Wonderstruck is nothing short of brilliant! I thoroughly enjoyed Hugo Cabret (also by Selznick) but Wonderstruck is even better. The story is told in dual narratives–one in words set in 1977 and one in pictures set in New York City in 1927.
Rose is a young deaf girl in 1927 New York City, locked in the prison of both her deafness and her family’s inability to understand it and nurture the rest of her body and soul. Her father is distant and her mother has abandoned the family for a career and a new love. Rose strikes out on her own, searching for some sort of freedom and sense of belonging.
Ben has just lost his mother to a car accident in Minnesota in 1977 and had to move in with his aunt and uncle. Having lost his mother, Ben wonders more frequently about his father. Ben finds a clue to both his father’s identity and his location as he wanders through the empty house in which he had lived with his mother.

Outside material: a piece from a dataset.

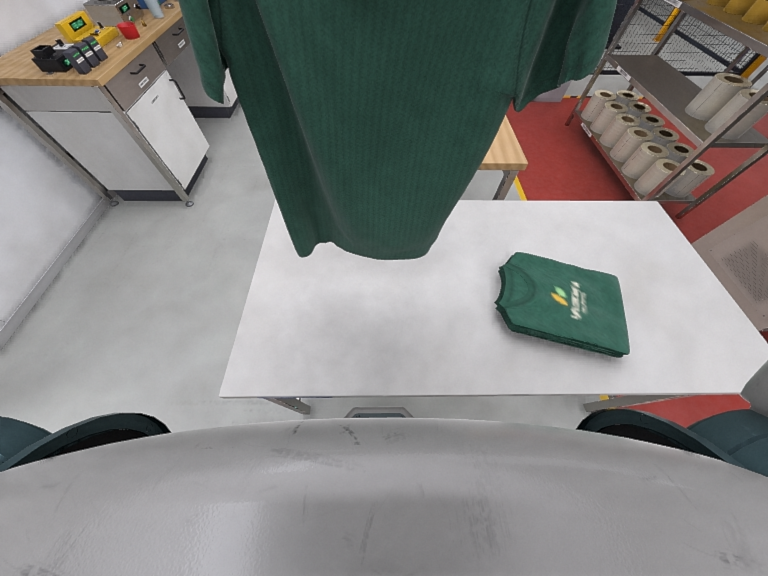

Deaf in one ear since birth, Ben calls the phone number he finds only to have a lightning strike travel through the phone line and result in total deafness. After recovering in the hospital Ben decides to pursue the clues he has found about his father and sets out on his own journey.
The stories of the two children, abandoned and following their own journeys of hope and desperation merge eventually to finish the narrative as one.

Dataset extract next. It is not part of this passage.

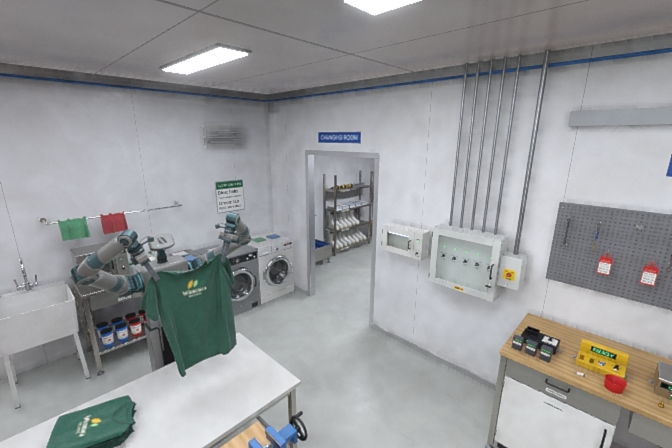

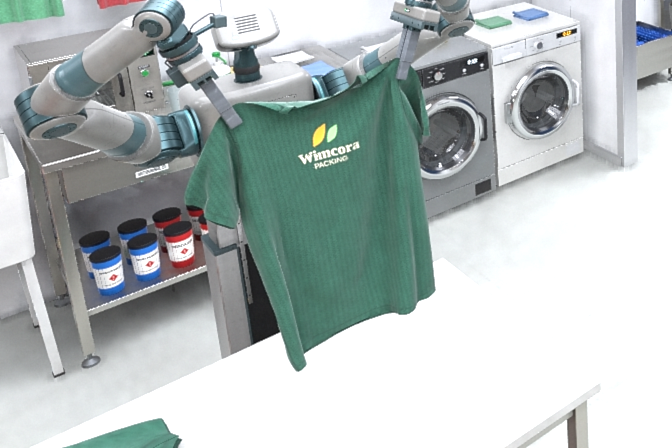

For me, the fact that Ben has grown up on the Gunflint Trail in northern Minnesota is fun since I spent many summer weeks there growing up on family camping trips. Except for the extraordinary wall of mosquitos, it’s one of my very favorite northern Minnesota locations and it gave me a little thrill to see Ben there. The research Selznick did on 1927 New York City, “cabinets of wonder” and Deaf Culture are evident in every detail of the story without hitting the reader over the head with his knowledge.
I recommend this book HIGHLY as both an independent and read-aloud suggestion. Although the picture narrative may seem troublesome in a read-aloud situation (and I have not yet tried it out in that forum) my daughter’s 2nd Grade teacher read both Hugo Cabret and Wonderstruck aloud to her classroom and captivated the students. My daughter has already re-read Hugo Cabret four times on her own because she loved it so much.
The waiting list for Wonderstruck at the library is loooong. I was number 44 when I got on the list. It was worth every second of the wait! Read Wonderstruck!!!! You will be grateful for the experience.